Apart from preventing indiscriminate use of chemical fertilizers and soil degradation, adoption of RubSIS will lead to reduction in the cost of production of rubber, increase in productivity and reduction in environmental pollution.
Scheme launched in Kottayam (Kerela), the largest rubber growing district of India which will be extended to the entire traditional rubber growing region i.e. the states of Kerela and Tamilnadu this year.
Ratification of the Second Commitment Period of Kyoto Protocol to the United Nations Framework Convention on Climate Change
(Topic: Climate change)
About—Cabinet has given its approval to ratify the Second Commitment Period of the Kyoto Protocol on containing the emission of Green House Gases (GHGs).
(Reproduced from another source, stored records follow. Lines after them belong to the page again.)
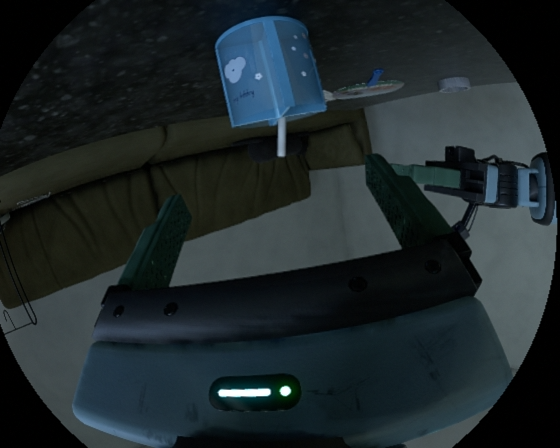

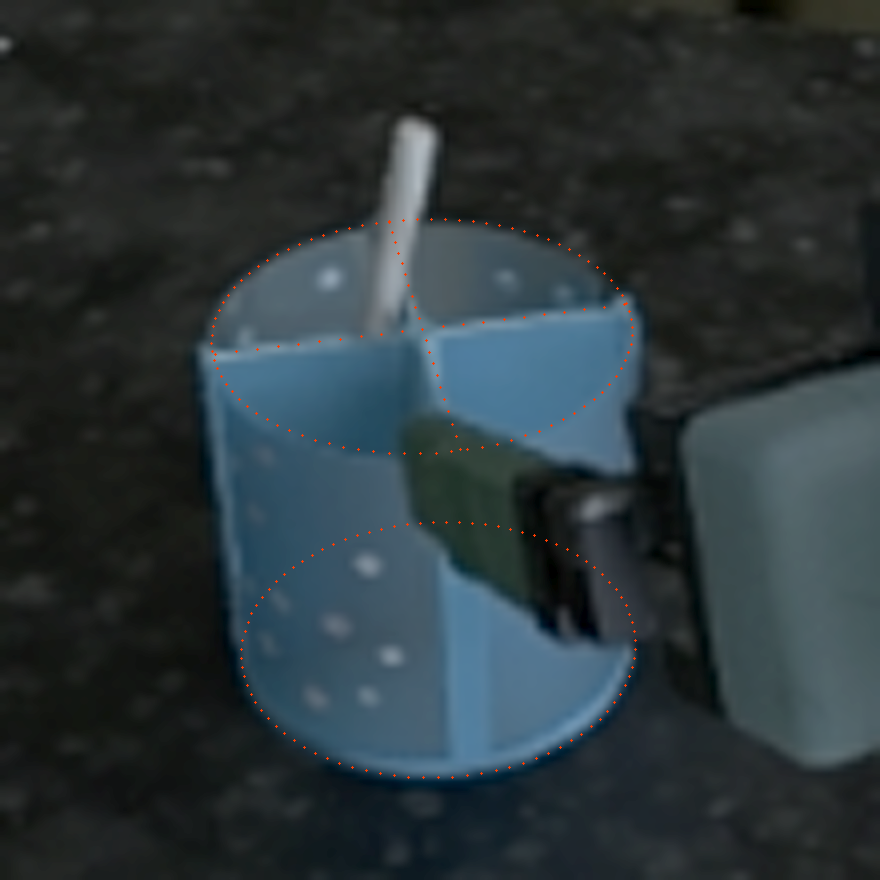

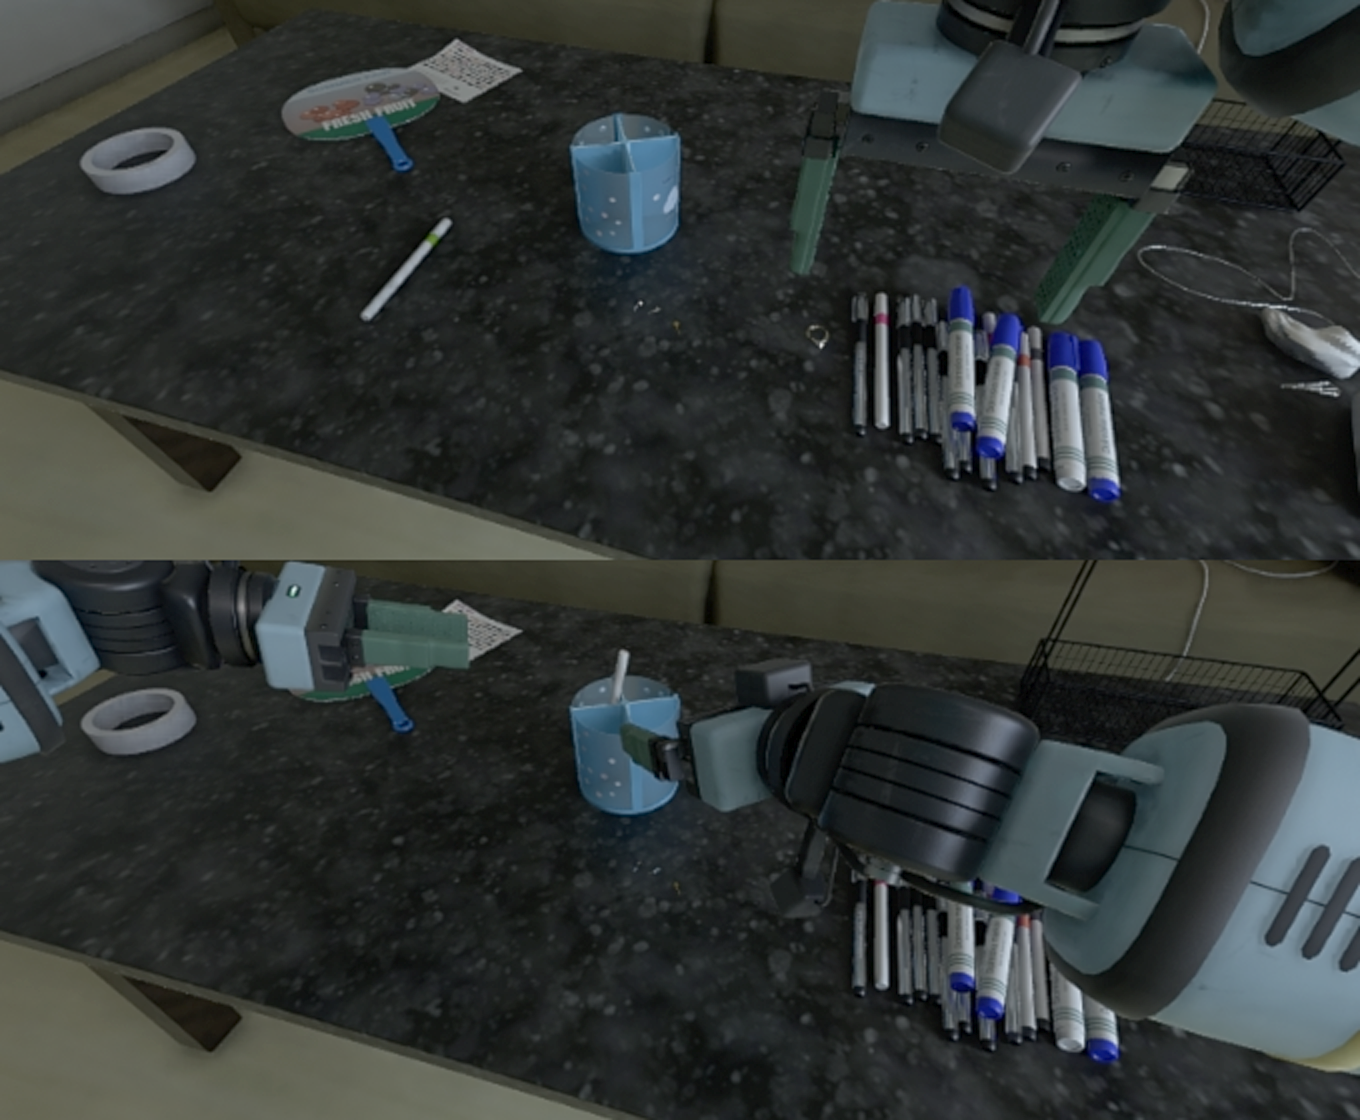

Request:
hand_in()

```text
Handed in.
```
The second commitment period of the Kyoto Protocol was adopted in 2012. So far, 75 countries have ratified the Second Commitment Period.
Significance for India
Underlines India’s leadership in the comity of nations committed to global cause of environmental protection and climate justice.
Ratification of the Kyoto Protocol by India will encourage other developing countries also to undertake this exercise.
Implementation of Clean Development Mechanism (CDM) projects under this commitment period in accordance with Sustainable Development priorities will attract some investments in India as well.
The United Nations Framework Convention on Climate Change (UNFCC) seeks to stabilise Green House Gas concentrations in the atmosphere at a level that would minimize interference with the climate system.
Recognizing that developed countries are principally responsible for the current high levels of Greenhouse Gas (GHGs) in the atmosphere, the Kyoto Protocol places commitments on developed nations to undertake mitigation targets and to provide financial resources and transfer of technology to the developing nations.
Developing countries like India have no mandatory mitigation obligations or targets under the Kyoto Protocol.
The Kyoto Protocol was adopted in 1997
First commitment period was from 2008-2012.
At Doha in 2012, the amendments to Kyoto Protocol for the 2nd commitment period (the Doha Amendment) were successfully adopted for the period 2013- 2020. Developed countries have already started implementing their commitments under the ‘opt-in’ provisions of the Doha Amendment.
India has always emphasized the importance of climate actions by developed country Parties in the pre-2020 period. Besides, it has advocated climate actions based on the principles and provisions of the Convention, such as the principle of Equity and Common but differentiated responsibilities and respective capabilities (CBDR & RC).
CBDT issues Guiding Principles for determination of Place of Effective Management (POEM) of a Company
About– The concept of Place of Effective Management (POEM) for deciding the Residential Status of a company was introduced by the Finance Act, 2015.
The intent is to target shell companies and companies which are created for retaining income outside India although real control and management of affairs is located in India.
It is emphasised that these guidelines are not intended to cover foreign companies or to tax their global income, merely on the ground of presence of Permanent Establishment or Business connection in India.
POEM guidelines shall not apply to companies having turnover or gross receipts of Rs. Fifty (50) Crore or less in a financial year.